Namun, menurut laporan dari perusahaan asuransi kesehatan Jerman, Barmer, jumlah anak yang menerima vaksin HPV semakin menurun. Antara tahun 2021 dan 2022, tingkat vaksinasi turun sebanyak 23,5 persen. Jika dibandingkan dengan tahun 2015, yang merupakan tahun dengan angka vaksinasi tertinggi, penurunan ini mencapai 37 persen.
HPV adalah virus yang dapat menular melalui hubungan seksual dan berpotensi menyebabkan beberapa jenis kanker, termasuk kanker serviks, kanker mulut dan tenggorokan, serta kanker yang mempengaruhi organ genital pria dan wanita.

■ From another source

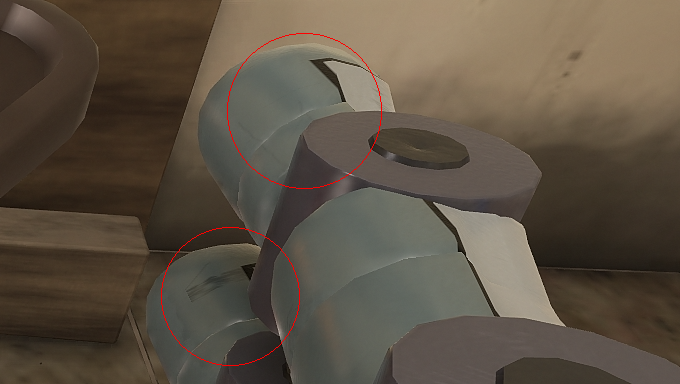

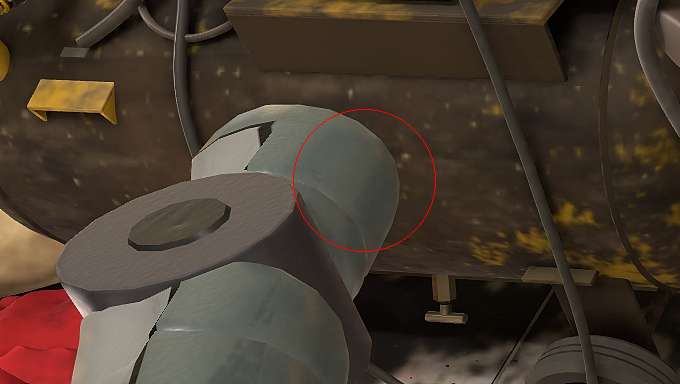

Sejak tahun 2007, Komisi Vaksinasi Permanen di Jerman telah merekomendasikan vaksinasi HPV untuk perempuan. Pada tahun 2018, rekomendasi ini juga diperluas untuk mencakup laki-laki yang berusia antara sembilan hingga empat belas tahun. Jika anak melewatkan kesempatan untuk divaksinasi dalam rentang usia tersebut, mereka masih dapat menerima vaksinasi gratis hingga usia 18 tahun. Vaksin ini sebaiknya diberikan sebelum anak melakukan hubungan seksual pertama mereka.
Penting bagi masyarakat untuk menyadari manfaat dari vaksinasi HPV, guna melindungi kesehatan generasi mendatang dan mengurangi angka kejadian kanker serviks yang dapat dicegah melalui vaksinasi ini.